Cecil John Hopkins

Private Cecil John Hopkins – Welsh Regiment, 14th Battalion – First Burial of 1915

Early Life

Cecil John Hopkins was born in 1894 in Mumbles, the son of John Hopkins and Annie Hopkins.

1901 Census

At the time of the 1901 Census, the Hopkins family was living at 1 Westfa Cottage, Llanelly. John, aged 38, born in Raglan, Monmouthshire, was employed as a domestic coachman. Annie, 39, was from Shaftesbury, Dorset. Their children were Blanche, 14; Ivor, 10; Cecil, 7; and Ernest, aged 2. Also present in the household were a boarder, Albert V. Sellers, 25, and his wife, Maude, 26.

1911 Census

By the 1911 Census, the family had moved to 28 Brunswick Street, Swansea. John, now 48, was still working as a domestic coachman, while Annie was 49. Their children at home included Ivor Claude, 20, employed as a domestic chauffeur; Cecil John, 17, working as a railway stoker; Ernest Tom, 12; Tom Albert, 9; and Cedric Joseph, aged 7. Also in the household were family relative Rosa Jane Dennis, 27, listed as a “guest”; boarder George Parker, 25, employed as a groom; and William John Jenkins, 31, a yard labourer, with his wife Blanche Eleanor, 24, and their infant son, Claude Alfred, aged 6 months.

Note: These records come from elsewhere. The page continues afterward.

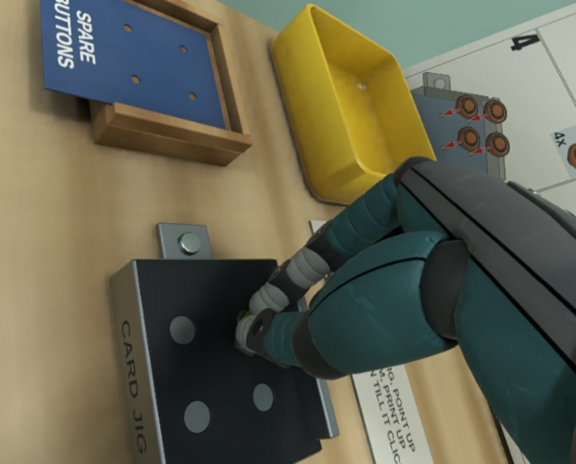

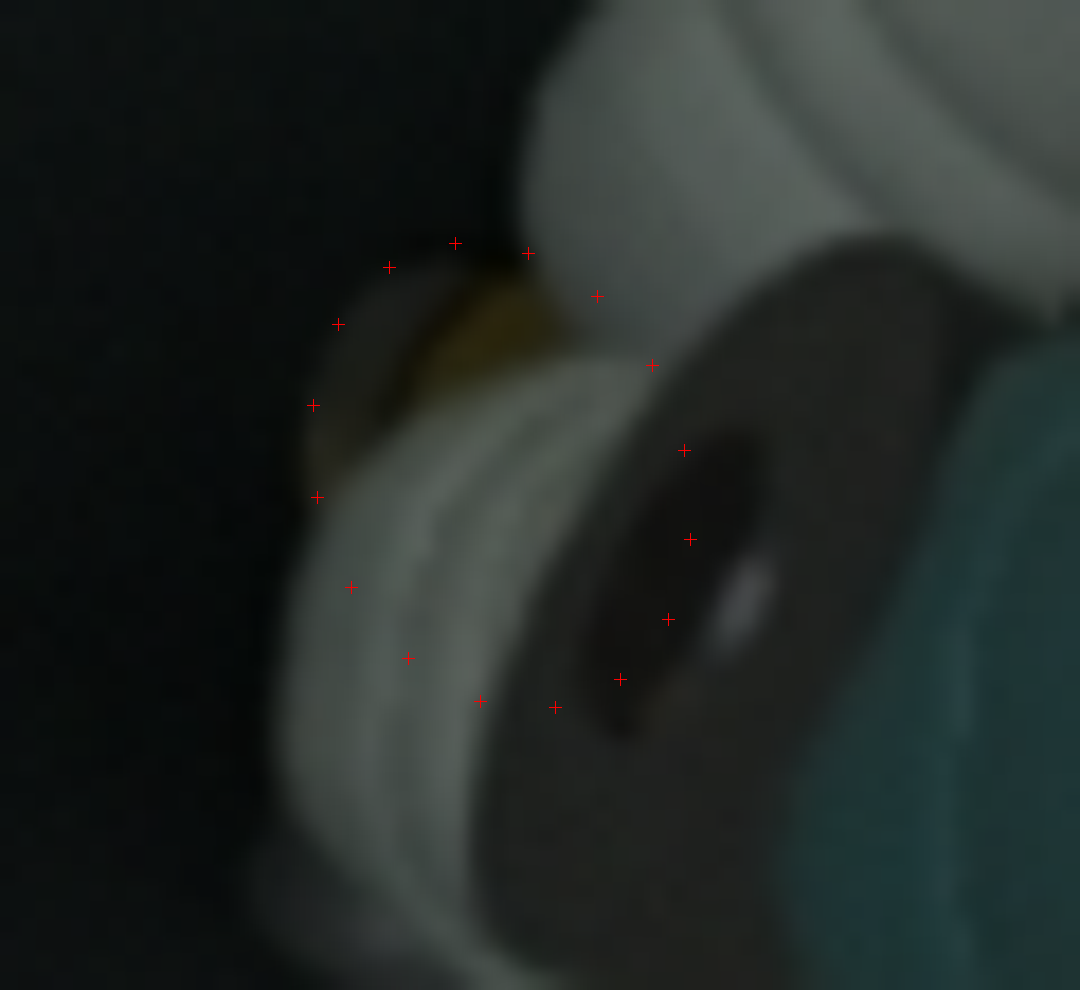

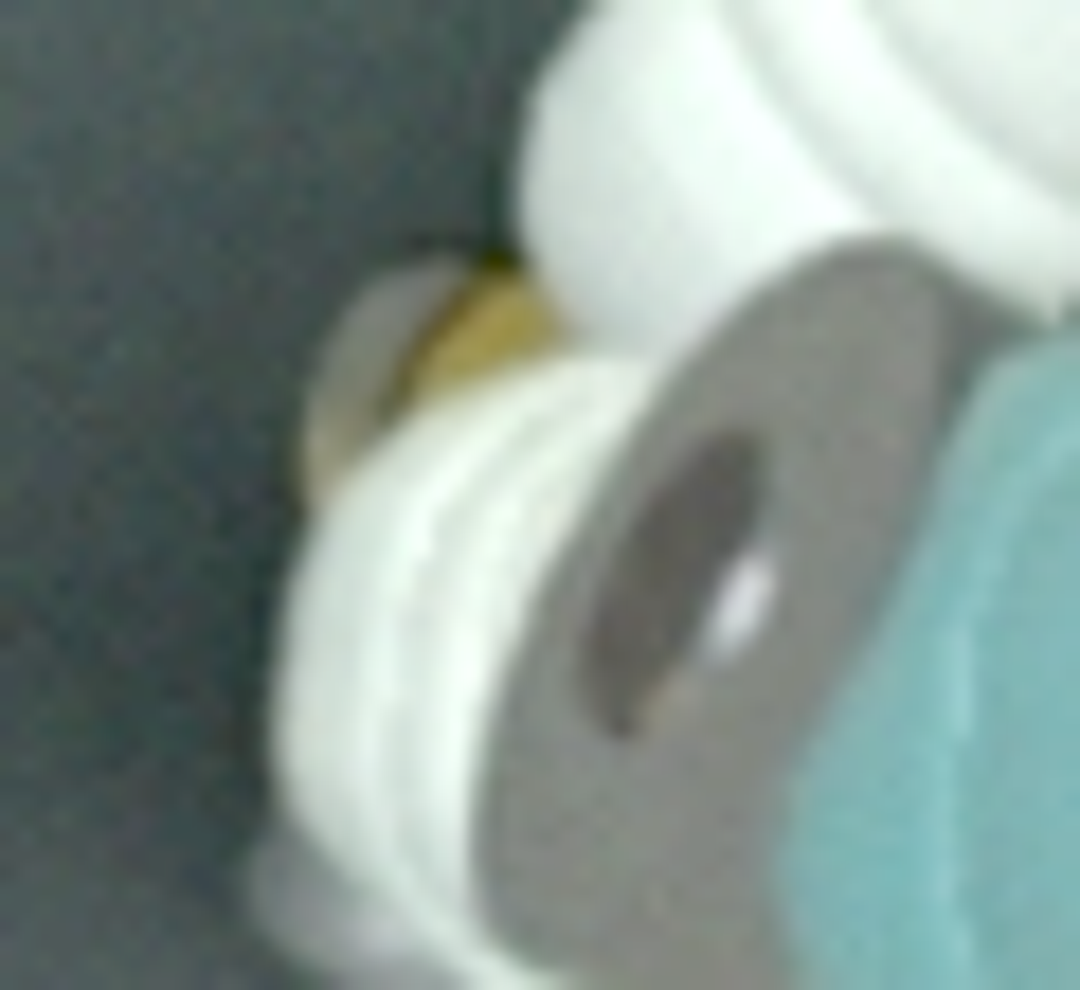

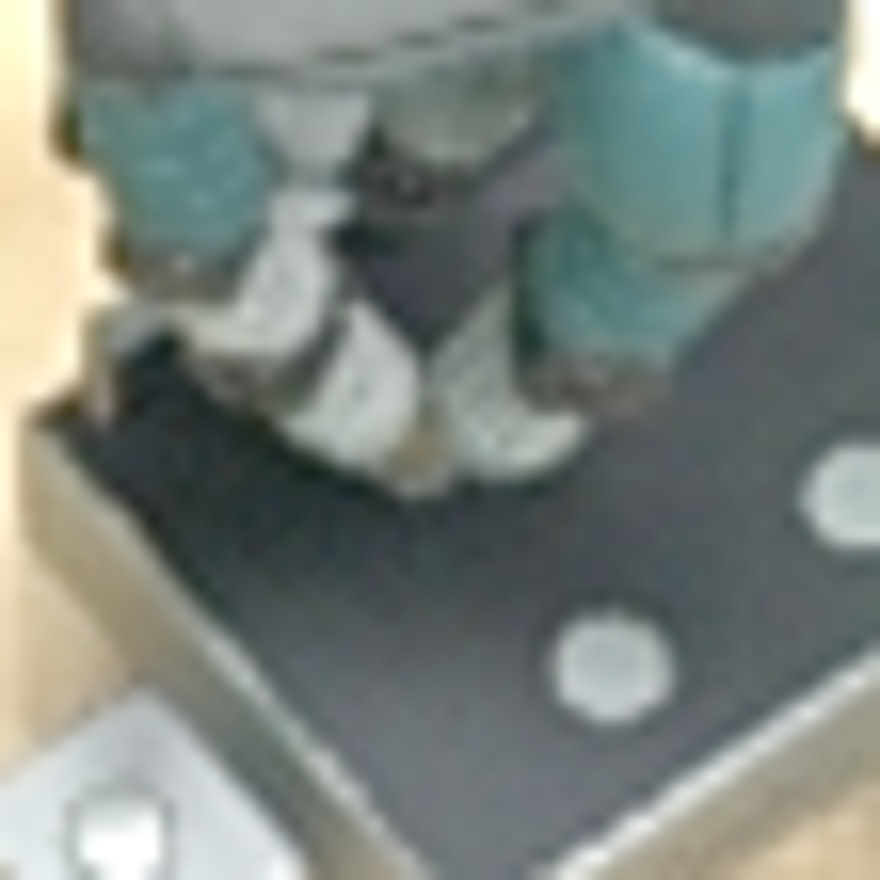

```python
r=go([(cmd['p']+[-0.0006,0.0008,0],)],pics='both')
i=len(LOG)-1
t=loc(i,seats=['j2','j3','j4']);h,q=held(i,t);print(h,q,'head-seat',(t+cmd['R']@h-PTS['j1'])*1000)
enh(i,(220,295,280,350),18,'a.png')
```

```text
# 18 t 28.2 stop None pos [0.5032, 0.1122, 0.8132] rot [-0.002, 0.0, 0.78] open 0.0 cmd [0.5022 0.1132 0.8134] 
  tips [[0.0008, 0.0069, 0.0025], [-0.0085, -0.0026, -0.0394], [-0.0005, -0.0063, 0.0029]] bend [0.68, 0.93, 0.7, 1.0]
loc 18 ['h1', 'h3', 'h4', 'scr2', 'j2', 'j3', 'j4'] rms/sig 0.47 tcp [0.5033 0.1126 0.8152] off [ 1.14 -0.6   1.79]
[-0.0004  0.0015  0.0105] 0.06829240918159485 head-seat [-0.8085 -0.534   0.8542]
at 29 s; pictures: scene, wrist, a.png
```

Military Service and Death

North Wales Weekly News
Cecil enlisted with the Welsh Regiment, 14th Battalion, becoming its first casualty of the First World War. He was living in lodgings at Wellington Road, Rhyl, when he died on 21st February 1915, aged 21. His death was reported in the North Wales Weekly News.







Burial

Cecil John Hopkins
Danygraig Cemetery
credit - findagrave

Private Cecil John Hopkins
was buried at Danygraig Cemetery, Swansea, his grave marking him as the first soldier of the Welsh Regiment, 14th Battalion to die in the Great War — and the first burial of 1915 among Swansea’s war dead.

Legacy

Cecil’s early death illustrates the vulnerability of the new service battalions formed in 1914, many of whose recruits never lived to see overseas combat. His grave at Danygraig connects him to Swansea’s wider story of loss in the First World War, standing alongside those of other local men such as Owen Owen, William Bromfield, and Thomas Lewis. Together, their memorials show the impact of the war on Swansea families during its earliest months.